Last week, the Netherlands Environmental Assessment Agency (PBL) presented its analysis of the Climate Agreement. Simultaneously, WUR researcher Theun Vellinga published a study into possible emission reductions in agriculture. Oene Oenema, professor of Sustainable Soil Use and reviewer of the PBL report, puts the studies into perspective.
© Oene Oenema
Are the two studies related?
‘Yes. Vellinga calculated what agriculture could do to until 2050 to reduce the emissions of greenhouse gases such as methane, nitrous oxide and CO2. The PBL has assessed what reduction can realistically be achieved before 2030 using the measures proposed in the Climate Agreement. There are substantial differences. Vellinga indicates that until 2050, we could theoretically achieve a very large reduction within agriculture. The PBL expects that the reductions until 2030 will be minute due to insufficient stimuli.’
What causes this?
‘The cause is found in that during the past 20 years, following strict efficiency measures and manure policy, agriculture has already achieved an emissions reduction of around 30 percent. To achieve a further decrease, additional measures are required, which cost money. The parties that contributed to the Climate Agreement at the “climate tables” have set their hopes on financial stimuli: subsidies, incentives, funds. However, according to the PBL, the question is whether there are sufficient funds and whether these funds are sufficiently attractive to the farmers. One of the proposed measures is for farmers to store more organic matter - and therefore CO2 - in the soil. The PBL does not grant an emission reduction to this intention, as there is no financial stimulus to make this happen yet. Farmers will have to adjust their building plans to capture more organic matter. They will only do that if it pays off.’

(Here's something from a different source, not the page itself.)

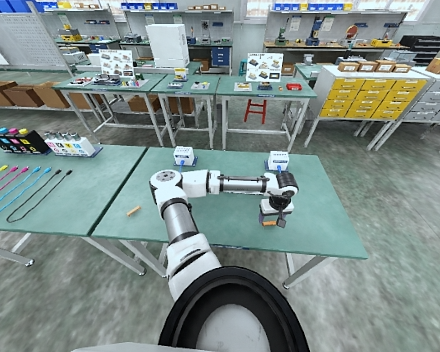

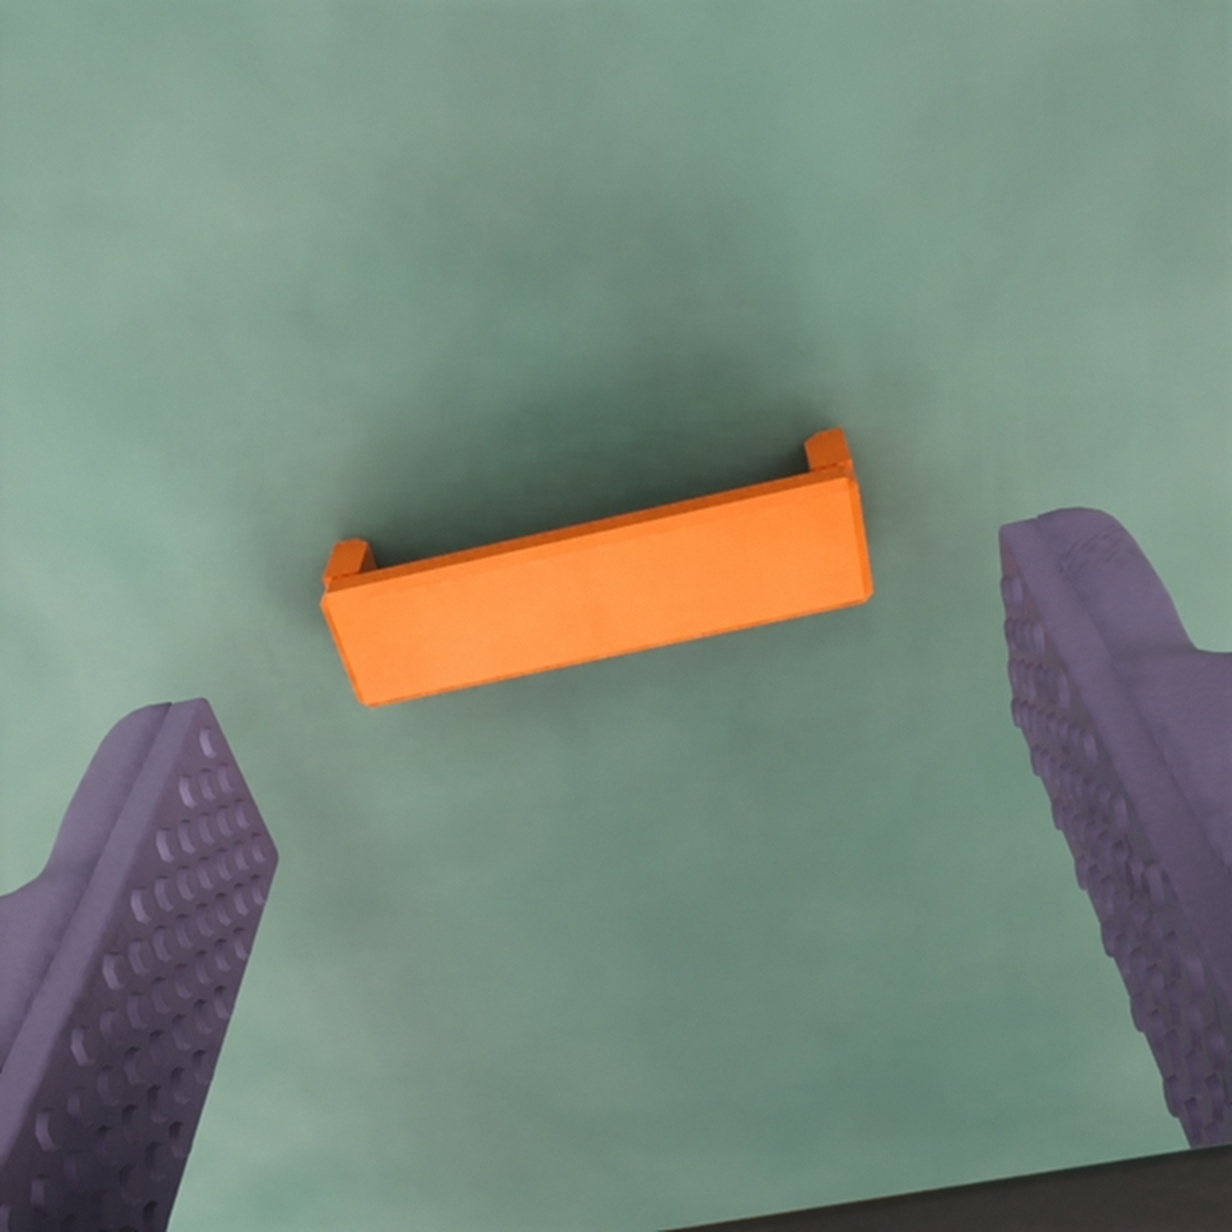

The PBL states that the primary measure would the reduction of methane emissions. What is required to achieve this?
‘This concerns methane production from cattle and manure storage. It is possible to reduce cattle’s methane production through breeding – there is a genetic variation in the amount of methane they produce – and through adjustments of the feed. Methane production could perhaps be halved by combining the two, but it would take time. In the approach through manure, the separation of the cattle’s manure into faeces and urine is the most important measure, but one needs to adapt the shed for that. This is only worthwhile when building new sheds, so this measure is not expected to have much effect until 2030. Another option is to dump the liquid manure directly into a fermenter on the farm. This would be possible from one day to the next, but it would cost the farmer money, as manure fermentation on the farm is not profitable at the current energy prices. One would need subsidies for this. The third option is methane oxidation. The gas from the manure storage is passed through an oxidiser that converts the methane into CO2. This is technically already possible, but the oxidiser is not ready for application yet.’
Could agriculture also reduce the CO2 emissions by submerging the peat meadows?
‘Peat meadow areas are currently being drained for agricultural applications, causing the peat to oxidise and CO2 to volatilise. This can be reduced by not draining as deeply, but that would mean that only extensive farming remains a possibility in those places. Here too, the question remains: what does the farmer’s business model become? The climate tables hardly considered this measure. The PBL assumes that 25,000 hectares of peat meadows will be returned to a higher water level; that is about 10 percent of all peat pasture in the Netherlands.’
Would planting forests be a more effective measure?
‘A forest captures the most carbon, followed by grasslands and arable land. This means that shifts from arable land to grassland and forest do help. It is therefore beneficial when farmers plant fruit trees, walnuts and wooded banks. But once more, the question is: how does one generate income from this as a farmer?’
‘To achieve the climate target, simply applying more of the same is no longer enough. Agriculture now needs to make bigger changes. Farmers will therefore have to adjust their building plan and/or business structure in certain areas. And a business model is required to do so.’